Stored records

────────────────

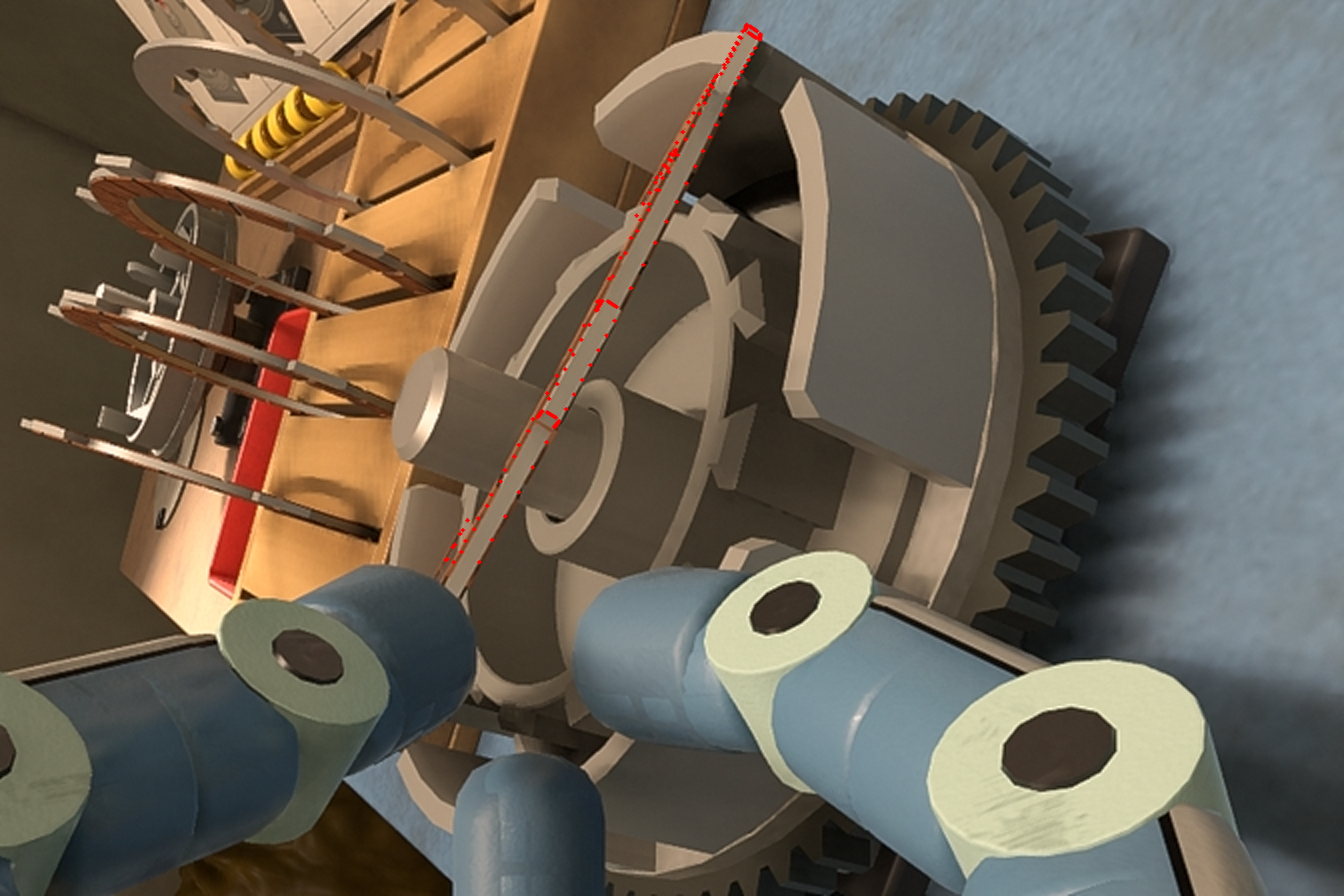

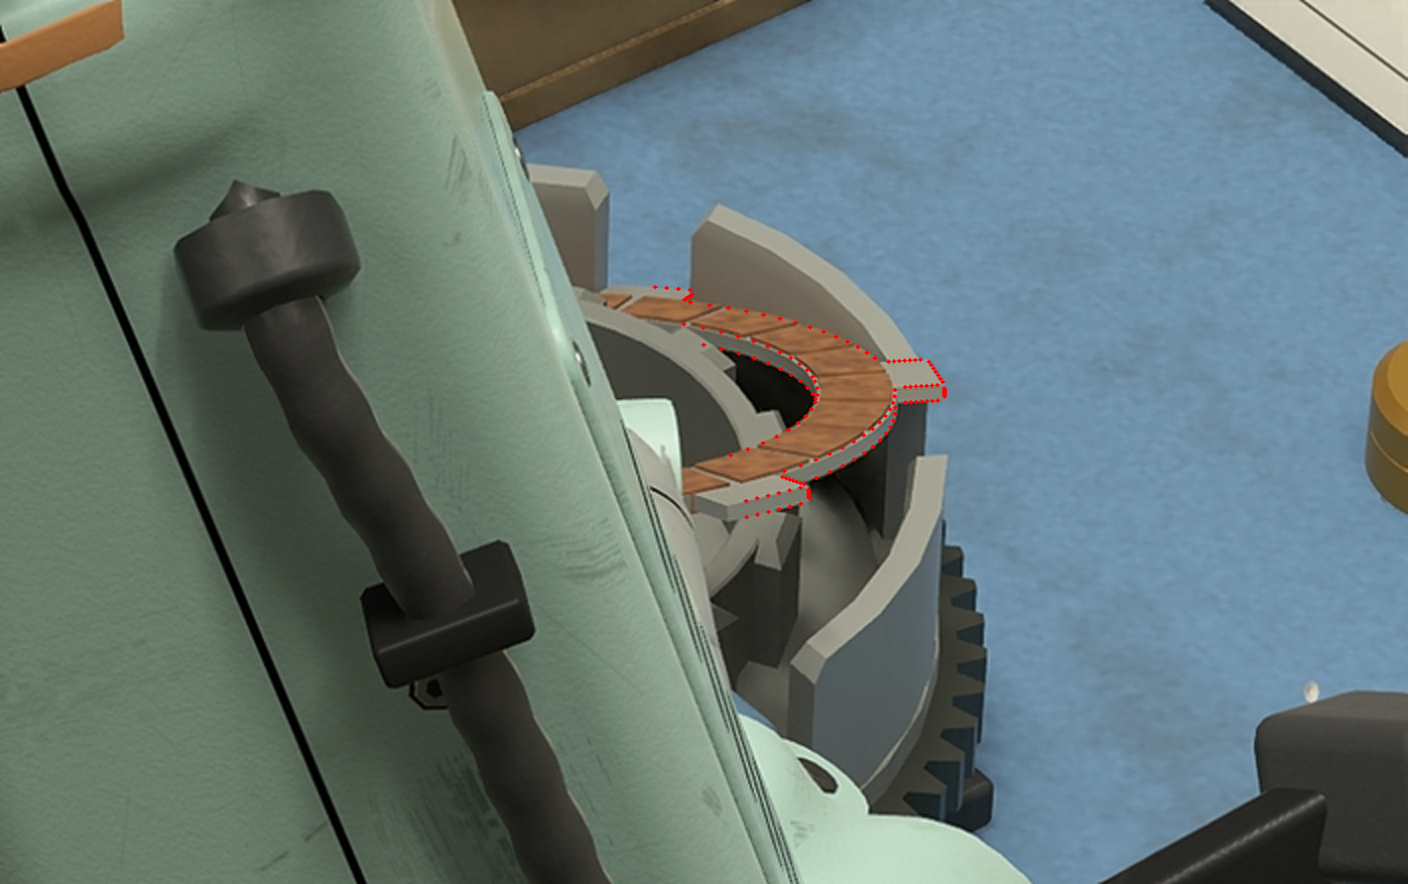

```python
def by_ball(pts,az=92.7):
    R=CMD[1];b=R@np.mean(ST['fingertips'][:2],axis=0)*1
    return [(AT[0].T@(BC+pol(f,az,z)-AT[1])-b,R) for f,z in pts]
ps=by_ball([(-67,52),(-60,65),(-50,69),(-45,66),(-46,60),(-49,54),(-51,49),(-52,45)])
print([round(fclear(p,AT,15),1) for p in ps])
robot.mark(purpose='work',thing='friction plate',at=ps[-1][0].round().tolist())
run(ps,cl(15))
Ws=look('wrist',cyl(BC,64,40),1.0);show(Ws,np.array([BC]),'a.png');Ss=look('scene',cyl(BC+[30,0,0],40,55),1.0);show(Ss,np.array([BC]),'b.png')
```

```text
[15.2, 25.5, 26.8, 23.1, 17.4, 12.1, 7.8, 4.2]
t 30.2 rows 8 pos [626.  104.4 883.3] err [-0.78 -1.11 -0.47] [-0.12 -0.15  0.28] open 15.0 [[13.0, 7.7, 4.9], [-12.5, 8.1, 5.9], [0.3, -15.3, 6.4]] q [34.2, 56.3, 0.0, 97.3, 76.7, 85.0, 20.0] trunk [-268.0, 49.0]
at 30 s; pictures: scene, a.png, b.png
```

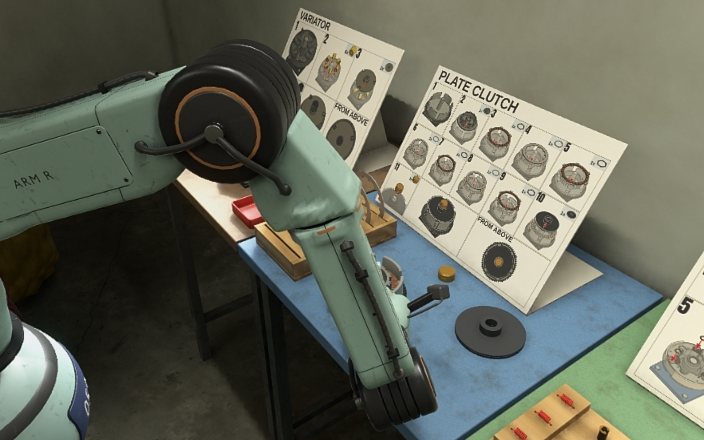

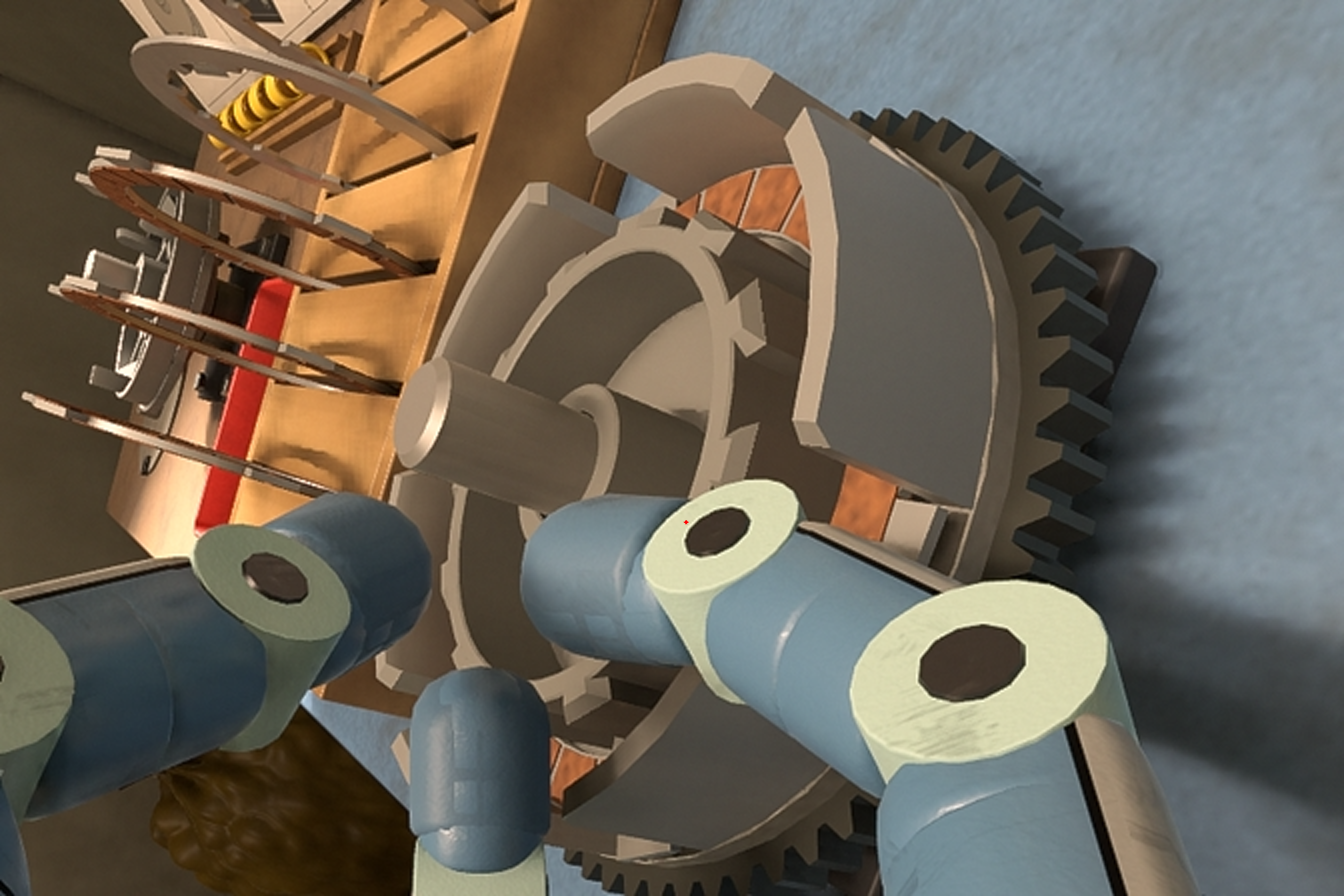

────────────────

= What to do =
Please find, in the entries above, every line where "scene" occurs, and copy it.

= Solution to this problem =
Ws=look('wrist',cyl(BC,64,40),1.0);show(Ws,np.array([BC]),'a.png');Ss=look('scene',cyl(BC+[30,0,0],40,55),1.0);show(Ss,np.array([BC]),'b.png')
at 30 s; pictures: scene, a.png, b.png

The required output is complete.